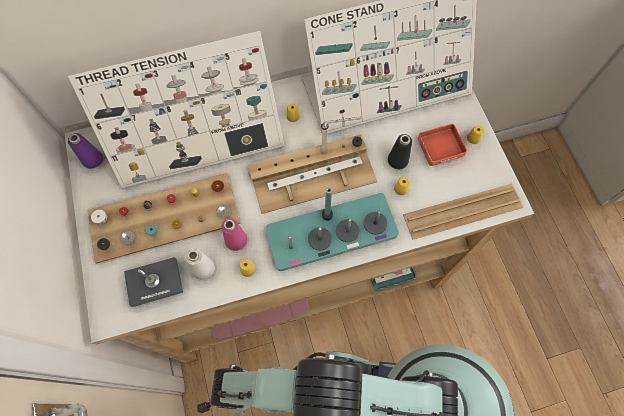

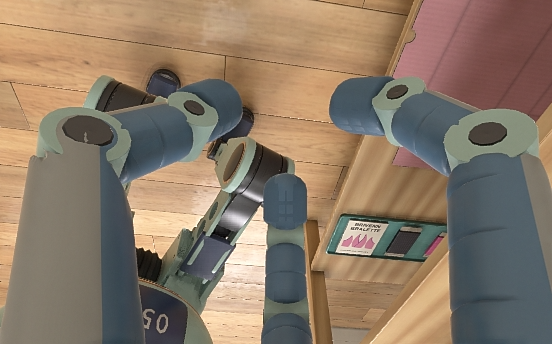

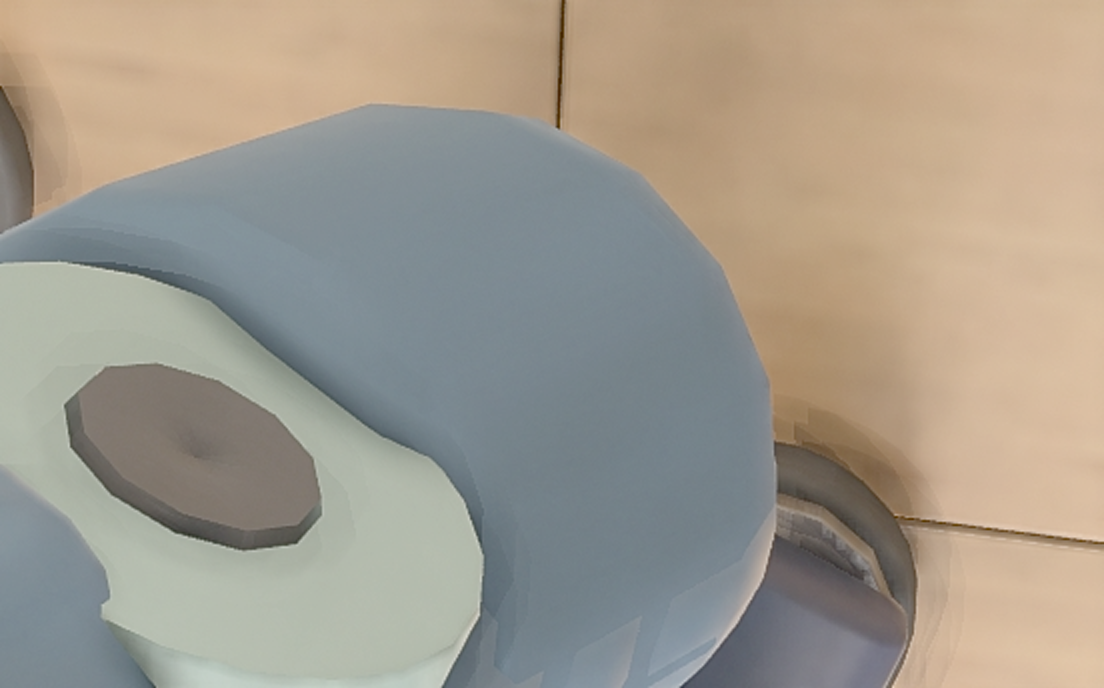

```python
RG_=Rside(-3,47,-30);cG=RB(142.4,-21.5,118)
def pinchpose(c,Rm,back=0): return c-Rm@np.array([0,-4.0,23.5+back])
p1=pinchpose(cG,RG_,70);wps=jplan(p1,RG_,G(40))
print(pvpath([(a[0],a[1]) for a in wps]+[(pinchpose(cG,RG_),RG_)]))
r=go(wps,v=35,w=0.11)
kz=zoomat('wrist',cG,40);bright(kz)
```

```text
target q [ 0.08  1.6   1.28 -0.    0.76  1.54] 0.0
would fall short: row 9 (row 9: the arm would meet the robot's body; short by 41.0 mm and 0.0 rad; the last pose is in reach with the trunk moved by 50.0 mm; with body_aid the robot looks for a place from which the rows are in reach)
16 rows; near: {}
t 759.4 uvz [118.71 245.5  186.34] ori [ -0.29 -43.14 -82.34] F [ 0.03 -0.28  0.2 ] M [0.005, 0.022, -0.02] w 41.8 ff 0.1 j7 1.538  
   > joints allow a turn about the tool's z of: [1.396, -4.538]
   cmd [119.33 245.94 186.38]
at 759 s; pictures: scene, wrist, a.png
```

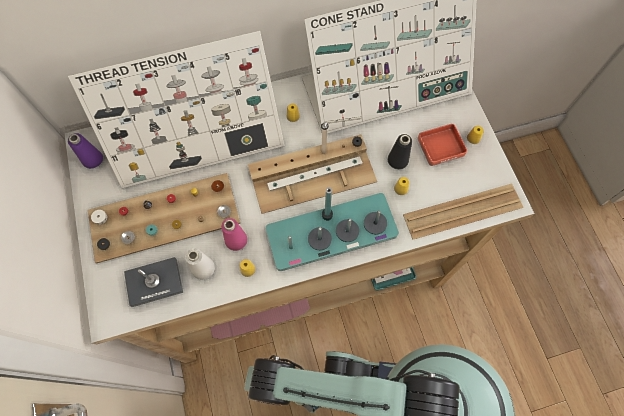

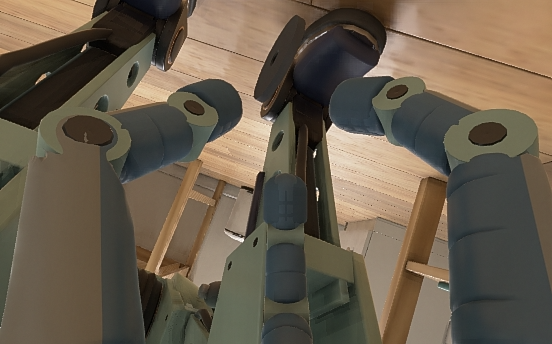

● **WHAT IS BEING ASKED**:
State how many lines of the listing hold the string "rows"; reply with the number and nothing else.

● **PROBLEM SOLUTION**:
2